Because if these drones do not have a U.S. origin, then that opens up a completely different can of worms.

This sounds like a good sci-fi movie.

If this is a “true fact” it would take an organization. Civilian maybe, more likely a lying government doing it’s black op thing.

http://endoftheamericandream.com/archives/armies-of-unidentified-drones-are-appearing-over-the-western-u-s-at-night-and-it-is-really-freaking-people-out

Since just before Christmas, armies of unidentified drones have been appearing each night in the skies above Colorado, Nebraska and Kansas.  The drones are approximately 6 feet wide and they have red and white lights, but nobody knows where they are from or who owns them.  This is a story that is now receiving national attention, and the FBI, the FAA and the U.S. Air Force are all investigating this mystery.  According to eyewitnesses, these drones can move “much faster than a regular aircraft”, and that would seem to indicate that they are highly sophisticated.  So far, the U.S. military, every government agency that has been asked, and many of the major companies in the area have all denied operating the drones.  Federal, state and local law enforcement officials have been doing all that they can to solve this mystery, but so far they have come up completely empty.

And even though these drones are now receiving so much attention, they just keep coming back night after night.  According to one northern Colorado resident, when the drones come out it looks like “something from a movie”

For the last week, Michelle Eckert has spotted a high-flying, night-time mystery above her rural northern Colorado home. She has seen drones, sometimes a dozen or more with wingspans 6 feet wide.

“The sky is lit up with Christmas lights basically,” she told CBS News. “There’s lights and things flying all over. It reminded me of something from a movie.”

Sometimes eyewitnesses just see one drone.  In other cases, the drones are working in pairs.  And in other instances, there are large groups of up to 30 drones working in very close coordination.

On Thursday night, a Denver Post reporter went out in search of these drones, and it wasn’t long before some of them were spotted

As light turned to dark Thursday, stars appeared in the night sky. And soon after, so did drones. Around 6:10 p.m., a Denver Post reporter and photographer spotted two unmanned aircraft whizzing west above I-70, 8 miles outside Limon.

More drones could be seen outside Last Chance, a slight whir audible as they passed overhead. The aircraft flashed one red light and one white. Two other yellowish lights remained on throughout the flight. In 20 minutes, a half-dozen flying objects could be seen traversing over the barren wind farms.

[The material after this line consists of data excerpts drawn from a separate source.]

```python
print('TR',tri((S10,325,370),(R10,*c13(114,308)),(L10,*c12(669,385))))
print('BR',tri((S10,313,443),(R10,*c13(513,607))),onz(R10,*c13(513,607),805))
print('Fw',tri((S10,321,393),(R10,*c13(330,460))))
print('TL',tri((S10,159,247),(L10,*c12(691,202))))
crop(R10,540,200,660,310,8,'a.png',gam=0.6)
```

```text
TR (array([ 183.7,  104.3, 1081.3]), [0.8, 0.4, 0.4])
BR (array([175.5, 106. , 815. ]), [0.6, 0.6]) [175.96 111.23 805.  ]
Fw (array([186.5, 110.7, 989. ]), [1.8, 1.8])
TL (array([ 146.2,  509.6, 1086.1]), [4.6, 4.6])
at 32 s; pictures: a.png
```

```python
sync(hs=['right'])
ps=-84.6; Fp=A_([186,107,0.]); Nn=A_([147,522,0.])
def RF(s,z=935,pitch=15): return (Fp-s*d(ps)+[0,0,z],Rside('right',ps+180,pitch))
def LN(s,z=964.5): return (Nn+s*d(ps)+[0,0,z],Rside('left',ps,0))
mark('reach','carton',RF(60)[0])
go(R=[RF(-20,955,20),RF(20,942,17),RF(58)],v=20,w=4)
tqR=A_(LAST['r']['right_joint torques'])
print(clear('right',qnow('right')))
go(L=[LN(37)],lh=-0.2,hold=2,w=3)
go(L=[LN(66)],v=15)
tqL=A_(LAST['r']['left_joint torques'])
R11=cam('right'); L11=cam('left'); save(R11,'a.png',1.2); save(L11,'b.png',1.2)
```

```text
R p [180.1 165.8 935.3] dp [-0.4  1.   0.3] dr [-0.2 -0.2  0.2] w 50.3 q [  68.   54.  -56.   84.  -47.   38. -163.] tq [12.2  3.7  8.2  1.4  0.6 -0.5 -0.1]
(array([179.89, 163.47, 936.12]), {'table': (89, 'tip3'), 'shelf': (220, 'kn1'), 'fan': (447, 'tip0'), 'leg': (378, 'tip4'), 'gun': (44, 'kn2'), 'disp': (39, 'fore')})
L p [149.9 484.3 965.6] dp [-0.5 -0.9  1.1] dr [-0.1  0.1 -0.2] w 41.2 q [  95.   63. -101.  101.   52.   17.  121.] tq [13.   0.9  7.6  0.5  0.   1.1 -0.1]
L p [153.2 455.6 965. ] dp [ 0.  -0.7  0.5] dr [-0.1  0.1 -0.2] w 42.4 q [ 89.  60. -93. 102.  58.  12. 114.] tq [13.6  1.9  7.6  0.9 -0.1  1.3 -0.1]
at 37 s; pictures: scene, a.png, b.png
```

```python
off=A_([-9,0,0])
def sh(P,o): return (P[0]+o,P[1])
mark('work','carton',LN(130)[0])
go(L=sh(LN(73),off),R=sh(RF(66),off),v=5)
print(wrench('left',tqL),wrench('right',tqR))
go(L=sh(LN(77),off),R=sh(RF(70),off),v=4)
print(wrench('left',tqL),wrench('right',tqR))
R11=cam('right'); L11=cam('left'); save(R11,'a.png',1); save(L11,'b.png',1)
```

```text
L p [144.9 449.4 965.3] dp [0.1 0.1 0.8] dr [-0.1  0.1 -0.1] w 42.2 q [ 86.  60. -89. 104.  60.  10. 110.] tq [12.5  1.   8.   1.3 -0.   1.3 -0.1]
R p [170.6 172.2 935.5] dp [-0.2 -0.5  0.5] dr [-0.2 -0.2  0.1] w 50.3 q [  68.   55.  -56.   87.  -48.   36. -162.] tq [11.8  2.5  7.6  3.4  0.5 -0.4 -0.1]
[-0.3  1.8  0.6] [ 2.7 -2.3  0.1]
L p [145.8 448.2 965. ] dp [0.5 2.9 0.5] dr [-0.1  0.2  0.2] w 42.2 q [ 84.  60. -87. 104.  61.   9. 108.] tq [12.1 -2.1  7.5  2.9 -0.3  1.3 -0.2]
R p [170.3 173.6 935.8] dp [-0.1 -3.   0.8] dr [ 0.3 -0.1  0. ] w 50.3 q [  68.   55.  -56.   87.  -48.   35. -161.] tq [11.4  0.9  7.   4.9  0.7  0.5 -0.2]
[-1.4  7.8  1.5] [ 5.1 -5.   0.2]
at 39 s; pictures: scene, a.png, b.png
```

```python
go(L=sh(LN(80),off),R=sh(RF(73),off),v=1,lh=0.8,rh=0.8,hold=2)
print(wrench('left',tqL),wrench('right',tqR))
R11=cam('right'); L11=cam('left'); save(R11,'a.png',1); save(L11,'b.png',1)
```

The fact that there are so many of them and that they are operating over such a large area would seem to indicate that this is not the work of some rogue individual.

But at this point we don’t have any answers.

Lincoln County Sheriff Tom Nestor has been working on this case for quite a few days, and his county map is now “dotted with blue and yellow thumbtacks” because so many people have been reporting sightings…

Inside the Lincoln County Sheriff’s Office in Hugo on Thursday afternoon, Sheriff Tom Nestor and Capt. Yowell stared at a county map hanging in a narrow hallway.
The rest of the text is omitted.